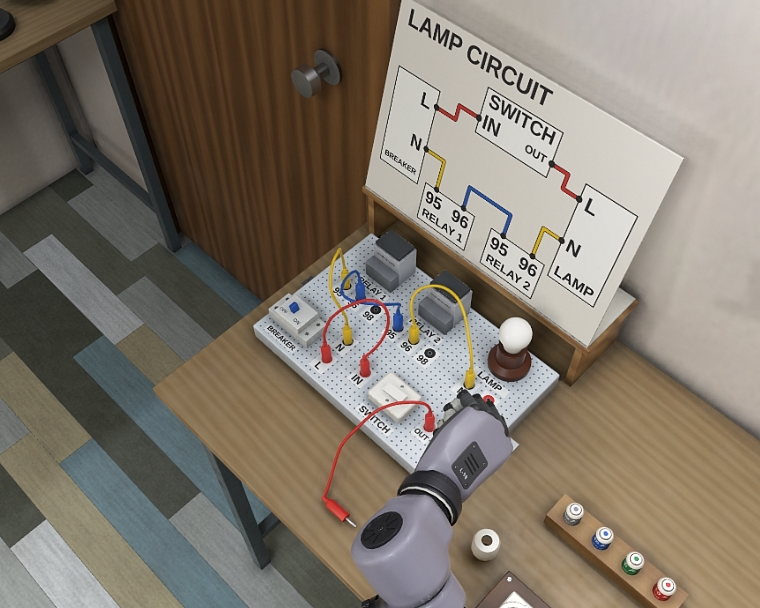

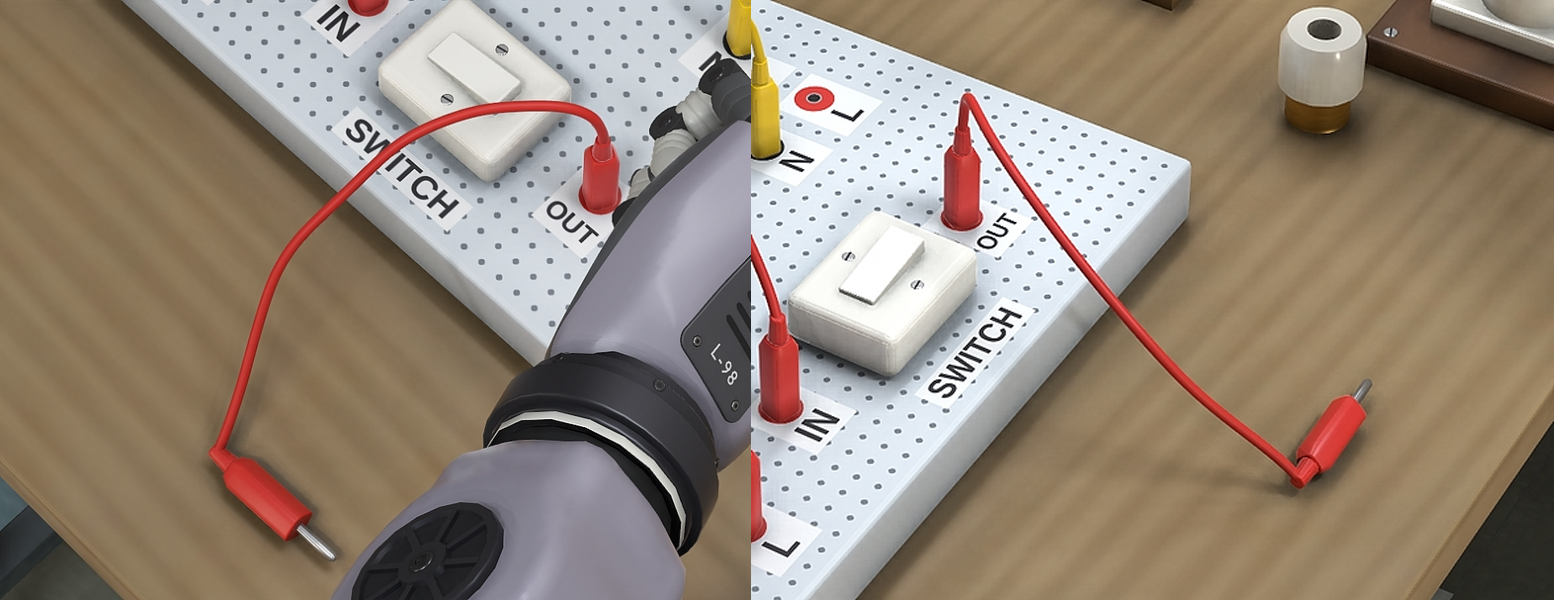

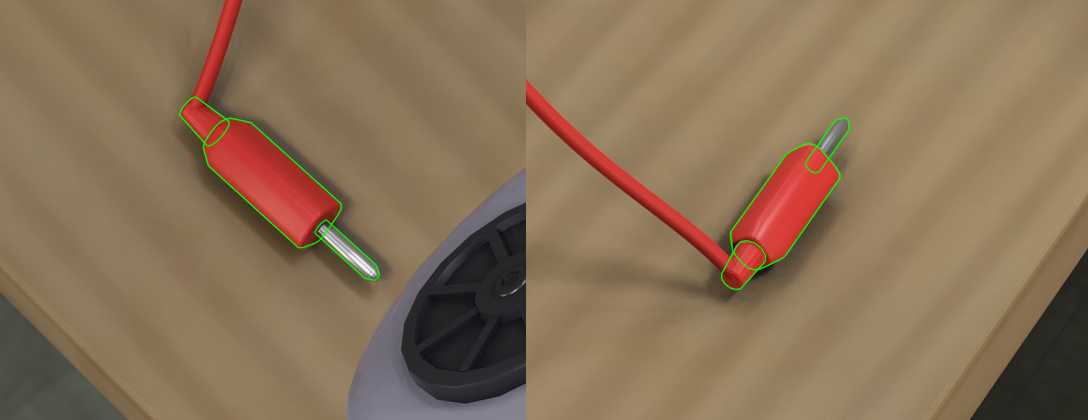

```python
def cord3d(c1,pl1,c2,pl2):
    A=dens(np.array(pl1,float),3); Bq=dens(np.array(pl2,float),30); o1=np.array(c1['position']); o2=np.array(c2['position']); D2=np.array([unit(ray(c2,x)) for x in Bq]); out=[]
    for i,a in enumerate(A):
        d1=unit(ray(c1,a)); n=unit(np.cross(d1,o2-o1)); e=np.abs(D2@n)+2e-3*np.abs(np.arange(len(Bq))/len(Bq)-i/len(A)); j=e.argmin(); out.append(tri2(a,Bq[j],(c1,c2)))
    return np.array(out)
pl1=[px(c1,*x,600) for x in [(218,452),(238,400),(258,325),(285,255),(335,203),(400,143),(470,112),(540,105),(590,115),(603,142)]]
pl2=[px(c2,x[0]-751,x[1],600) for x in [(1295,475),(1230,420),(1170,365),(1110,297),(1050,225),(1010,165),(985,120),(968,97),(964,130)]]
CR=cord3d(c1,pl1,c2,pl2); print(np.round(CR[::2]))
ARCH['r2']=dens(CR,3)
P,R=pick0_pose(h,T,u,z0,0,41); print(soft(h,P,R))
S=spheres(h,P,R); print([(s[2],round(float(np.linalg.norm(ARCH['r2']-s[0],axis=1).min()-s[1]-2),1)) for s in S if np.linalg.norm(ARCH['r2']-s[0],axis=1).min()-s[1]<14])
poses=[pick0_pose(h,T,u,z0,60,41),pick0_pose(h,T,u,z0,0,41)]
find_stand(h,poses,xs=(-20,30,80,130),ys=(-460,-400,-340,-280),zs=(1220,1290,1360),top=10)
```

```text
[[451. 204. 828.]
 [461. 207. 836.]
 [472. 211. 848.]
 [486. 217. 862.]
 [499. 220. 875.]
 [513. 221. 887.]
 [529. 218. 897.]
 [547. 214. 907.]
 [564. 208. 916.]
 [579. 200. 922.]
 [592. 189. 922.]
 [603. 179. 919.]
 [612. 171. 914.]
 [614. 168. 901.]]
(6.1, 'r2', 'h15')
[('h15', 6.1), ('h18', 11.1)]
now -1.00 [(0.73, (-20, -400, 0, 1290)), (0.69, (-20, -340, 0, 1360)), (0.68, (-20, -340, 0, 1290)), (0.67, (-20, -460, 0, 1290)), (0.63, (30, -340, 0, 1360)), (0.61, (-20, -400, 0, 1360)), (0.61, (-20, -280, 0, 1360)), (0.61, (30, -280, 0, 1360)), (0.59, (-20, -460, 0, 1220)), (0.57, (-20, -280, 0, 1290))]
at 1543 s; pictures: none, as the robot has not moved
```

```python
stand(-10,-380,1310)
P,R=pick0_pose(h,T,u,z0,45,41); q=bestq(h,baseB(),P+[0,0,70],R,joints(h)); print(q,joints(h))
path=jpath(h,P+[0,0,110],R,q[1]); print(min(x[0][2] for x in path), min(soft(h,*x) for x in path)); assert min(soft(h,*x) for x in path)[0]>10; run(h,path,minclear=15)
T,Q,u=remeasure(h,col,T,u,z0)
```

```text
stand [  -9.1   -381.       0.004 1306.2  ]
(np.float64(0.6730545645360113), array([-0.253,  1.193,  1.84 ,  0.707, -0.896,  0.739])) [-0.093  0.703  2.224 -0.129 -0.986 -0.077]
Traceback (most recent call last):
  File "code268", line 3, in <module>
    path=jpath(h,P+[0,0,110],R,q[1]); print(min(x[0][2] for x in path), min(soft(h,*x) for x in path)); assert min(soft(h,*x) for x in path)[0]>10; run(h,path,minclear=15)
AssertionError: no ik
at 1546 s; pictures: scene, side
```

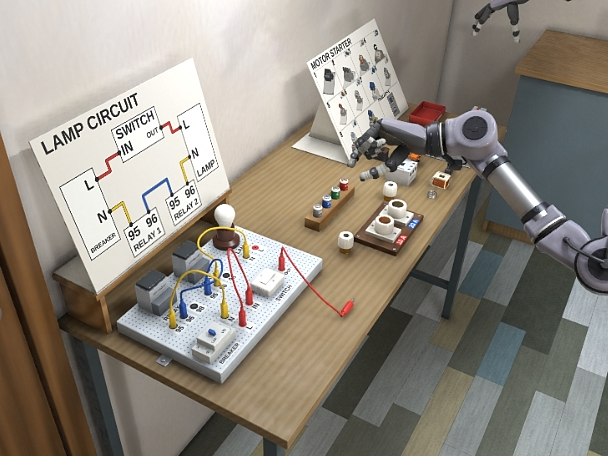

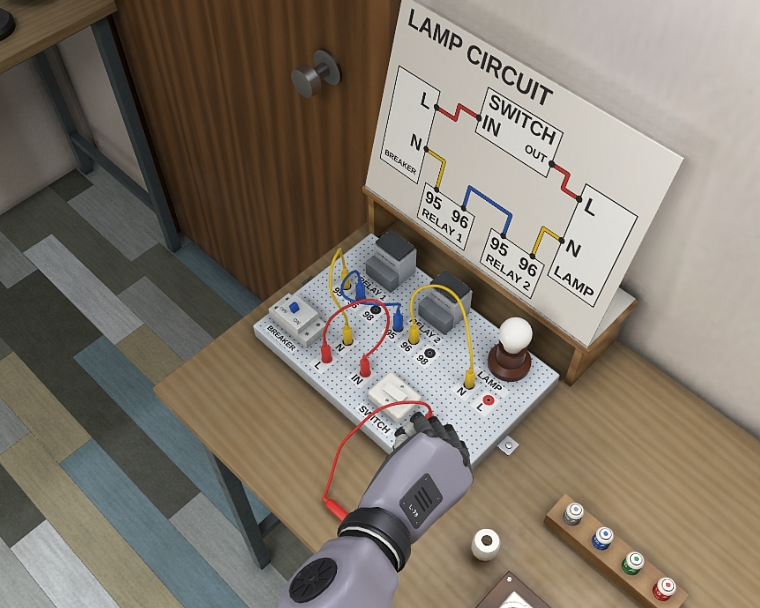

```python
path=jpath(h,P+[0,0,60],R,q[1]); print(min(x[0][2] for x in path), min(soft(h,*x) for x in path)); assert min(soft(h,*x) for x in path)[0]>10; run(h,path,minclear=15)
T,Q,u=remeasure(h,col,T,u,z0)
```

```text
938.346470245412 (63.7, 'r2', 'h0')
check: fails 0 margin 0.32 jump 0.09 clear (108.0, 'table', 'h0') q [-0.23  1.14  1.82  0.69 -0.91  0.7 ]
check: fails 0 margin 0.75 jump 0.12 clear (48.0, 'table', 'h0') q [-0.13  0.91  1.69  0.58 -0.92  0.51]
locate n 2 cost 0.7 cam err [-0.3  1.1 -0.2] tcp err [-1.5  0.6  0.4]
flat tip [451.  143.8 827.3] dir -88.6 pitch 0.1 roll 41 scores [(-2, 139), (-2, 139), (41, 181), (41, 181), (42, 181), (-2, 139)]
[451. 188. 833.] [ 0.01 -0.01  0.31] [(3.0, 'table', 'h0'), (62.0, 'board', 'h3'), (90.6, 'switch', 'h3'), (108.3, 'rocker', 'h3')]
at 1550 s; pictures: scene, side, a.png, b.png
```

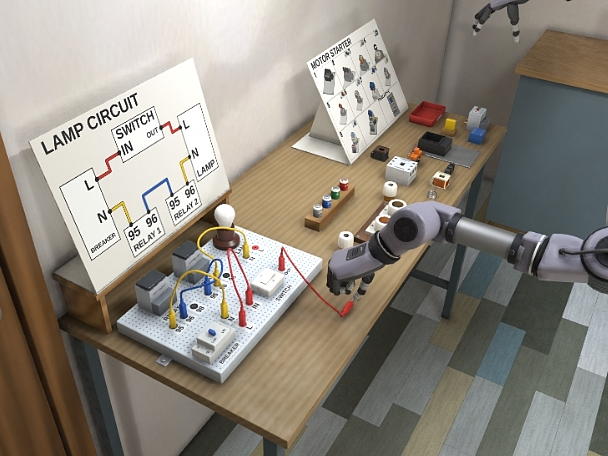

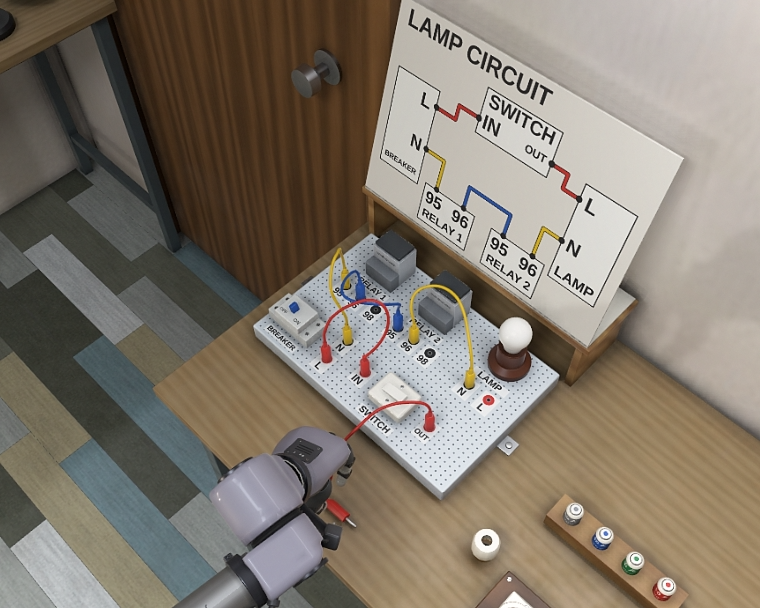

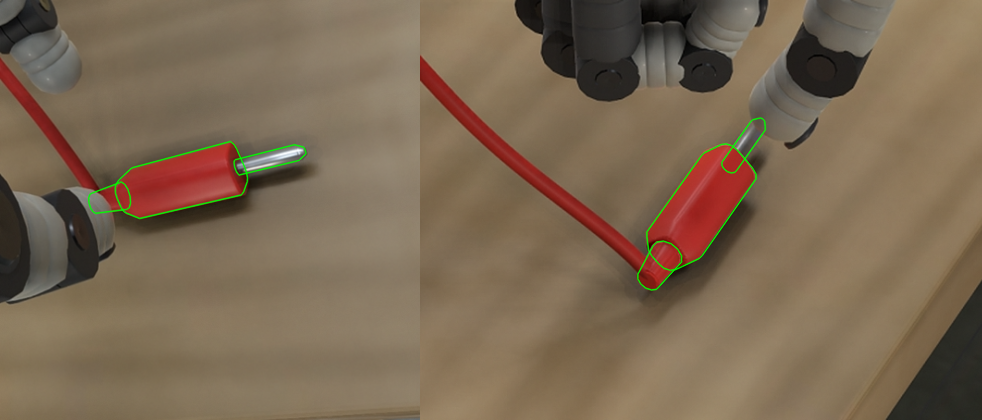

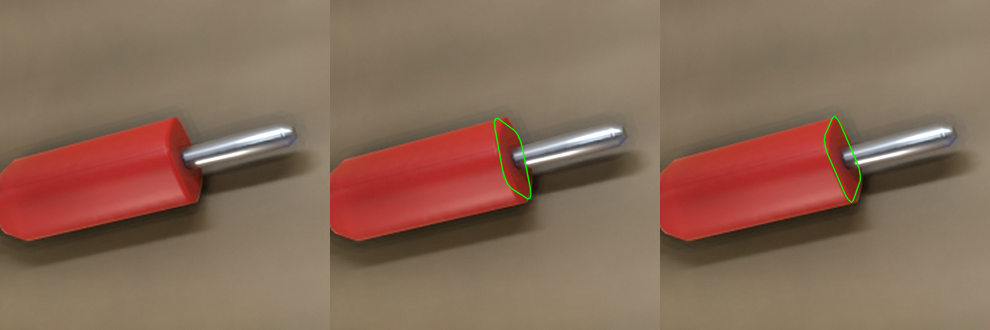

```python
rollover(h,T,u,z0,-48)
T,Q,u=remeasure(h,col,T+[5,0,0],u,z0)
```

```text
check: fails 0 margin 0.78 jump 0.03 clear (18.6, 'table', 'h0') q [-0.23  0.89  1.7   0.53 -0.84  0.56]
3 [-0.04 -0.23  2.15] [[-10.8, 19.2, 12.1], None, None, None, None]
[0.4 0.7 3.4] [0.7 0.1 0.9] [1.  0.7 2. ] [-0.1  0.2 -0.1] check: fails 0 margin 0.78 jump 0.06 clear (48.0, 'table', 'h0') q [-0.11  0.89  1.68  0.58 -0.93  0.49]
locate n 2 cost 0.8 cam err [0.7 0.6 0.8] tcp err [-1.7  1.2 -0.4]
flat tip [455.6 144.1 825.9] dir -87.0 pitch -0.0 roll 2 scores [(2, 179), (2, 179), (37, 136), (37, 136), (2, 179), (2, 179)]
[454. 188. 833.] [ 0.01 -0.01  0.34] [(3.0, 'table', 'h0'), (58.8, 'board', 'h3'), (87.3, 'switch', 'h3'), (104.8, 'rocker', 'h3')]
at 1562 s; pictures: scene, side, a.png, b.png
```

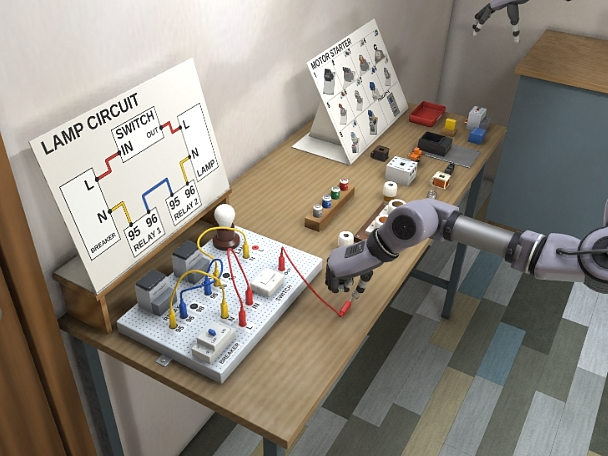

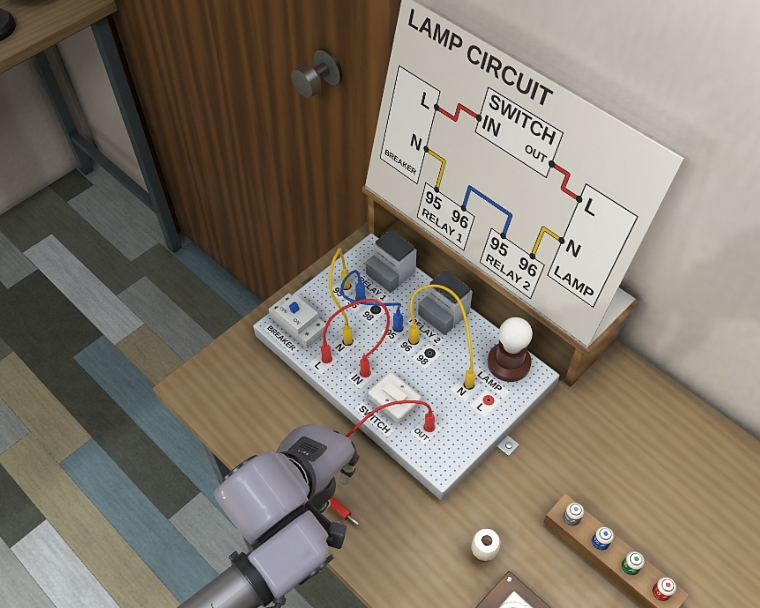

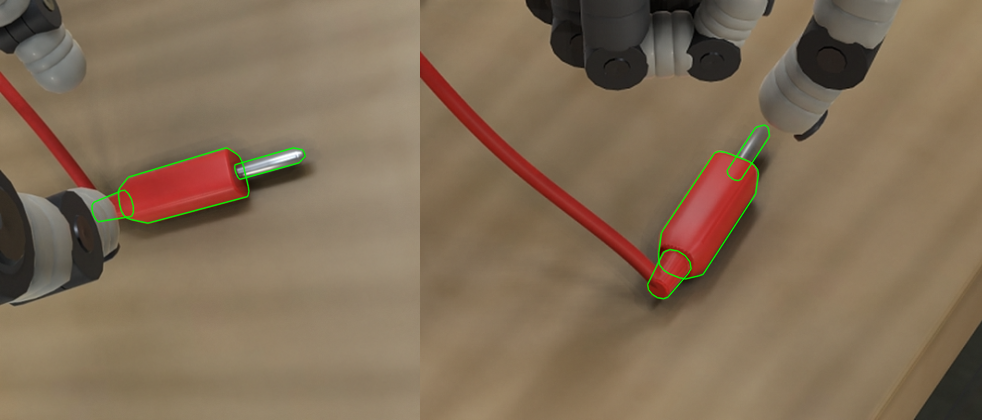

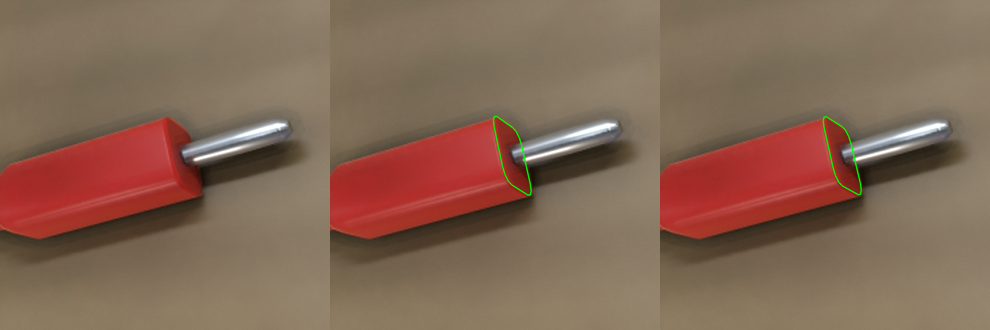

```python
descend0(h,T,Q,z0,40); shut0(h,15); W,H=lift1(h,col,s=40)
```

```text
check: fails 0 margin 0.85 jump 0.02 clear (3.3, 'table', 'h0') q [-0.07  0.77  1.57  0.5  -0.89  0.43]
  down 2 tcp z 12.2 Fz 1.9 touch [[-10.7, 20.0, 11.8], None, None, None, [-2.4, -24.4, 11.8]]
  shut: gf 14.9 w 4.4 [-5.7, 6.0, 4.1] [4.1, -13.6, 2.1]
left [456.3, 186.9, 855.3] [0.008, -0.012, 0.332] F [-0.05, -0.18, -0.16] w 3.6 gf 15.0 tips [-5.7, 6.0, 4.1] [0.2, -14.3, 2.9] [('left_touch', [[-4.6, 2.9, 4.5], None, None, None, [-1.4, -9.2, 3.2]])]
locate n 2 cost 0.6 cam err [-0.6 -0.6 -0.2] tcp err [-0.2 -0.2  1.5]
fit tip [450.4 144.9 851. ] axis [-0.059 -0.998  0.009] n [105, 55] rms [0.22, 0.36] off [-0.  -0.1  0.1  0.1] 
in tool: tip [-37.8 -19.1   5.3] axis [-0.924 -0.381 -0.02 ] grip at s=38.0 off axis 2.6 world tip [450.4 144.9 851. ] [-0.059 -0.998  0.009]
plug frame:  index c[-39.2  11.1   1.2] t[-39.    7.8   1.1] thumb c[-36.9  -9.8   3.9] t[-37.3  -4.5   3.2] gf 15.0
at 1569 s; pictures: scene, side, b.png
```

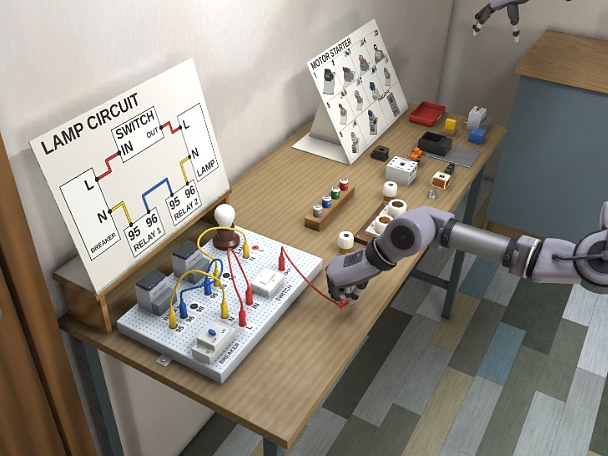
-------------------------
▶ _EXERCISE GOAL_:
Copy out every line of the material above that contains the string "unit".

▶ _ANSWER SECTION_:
    A=dens(np.array(pl1,float),3); Bq=dens(np.array(pl2,float),30); o1=np.array(c1['position']); o2=np.array(c2['position']); D2=np.array([unit(ray(c2,x)) for x in Bq]); out=[]
        d1=unit(ray(c1,a)); n=unit(np.cross(d1,o2-o1)); e=np.abs(D2@n)+2e-3*np.abs(np.arange(len(Bq))/len(Bq)-i/len(A)); j=e.argmin(); out.append(tri2(a,Bq[j],(c1,c2)))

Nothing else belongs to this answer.